Evaluer les risques, identifier le niveau d’exposition de son organisme aux dangers cyber, accroitre sa visibilité et ses capacités de résilience, organiser la formation et la sensibilisation des équipes, négocier une assurance spécifique couvrant ce type de risque sont autant de bonnes pratiques à la charge des dirigeants dans le cadre du pilotage global de leur activité.
Sur un plan juridique, protéger son organisme contre ce type spécifique de sinistre supposera :
- Côté client: d’opérer un contrôle rigoureux des prestataires susceptibles d’avoir un impact sur les systèmes d’information et l’ensemble des métiers connectés.
- Côté prestataire : d’anticiper les exigences de ses clients (anticipation des audits, préparation de la documentation répondant aux prérequis des appels d’offres, clarification des obligations d’assistance en cas de crise cyber etc.)
Pour ce faire, il est désormais recommandé d’insérer au sein de ses contrats informatiques une clause spécifique ayant pour objet d’opérer un tel contrôle et de disposer des garanties adéquates : la clause « garanties cyber ».

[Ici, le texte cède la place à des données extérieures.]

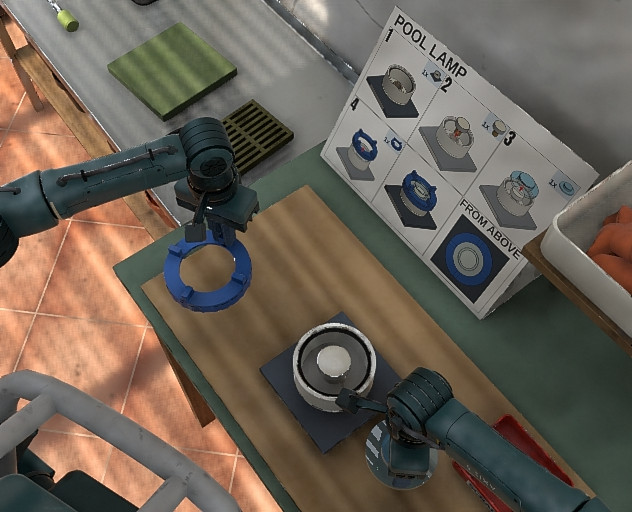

La clause « Garanties cyber » : outil de conformité et de sécurisation juridique
Pour remplir les objectifs visés ci-dessus, chaque client de prestations informatiques (clients de solutions SaaS, de prestations de tierce maintenance applicative ou autres prestations informatiques) doit s’attacher à encadrer strictement ses relations avec ses prestataires.
Dès lors que le prestataire accède aux systèmes d’information du client ou édite une solution hébergeant des données à caractère personnel, un tel encadrement constitue un impératif légal.
L’article 28 du RGPD impose notamment au client responsable de traitement de formaliser par un acte écrit les engagements de son prestataire sous-traitant en matière de protection des données. Parmi ces engagements figurent notamment les garanties en terme de sécurité des données. Sur ce point précis, le prestataire doit justifier à son client des différentes mesures organisationnelles techniques mises en œuvre permettant d’assurer la sécurité et la confidentialité des données qui lui sont confiées ou auxquelles il accède. Le Client doit en outre être en mesure d’auditer la réalité de ces garanties et procédures ce qui n’est pas sans conséquence en termes d’organisation et d’obligations pour le client[1].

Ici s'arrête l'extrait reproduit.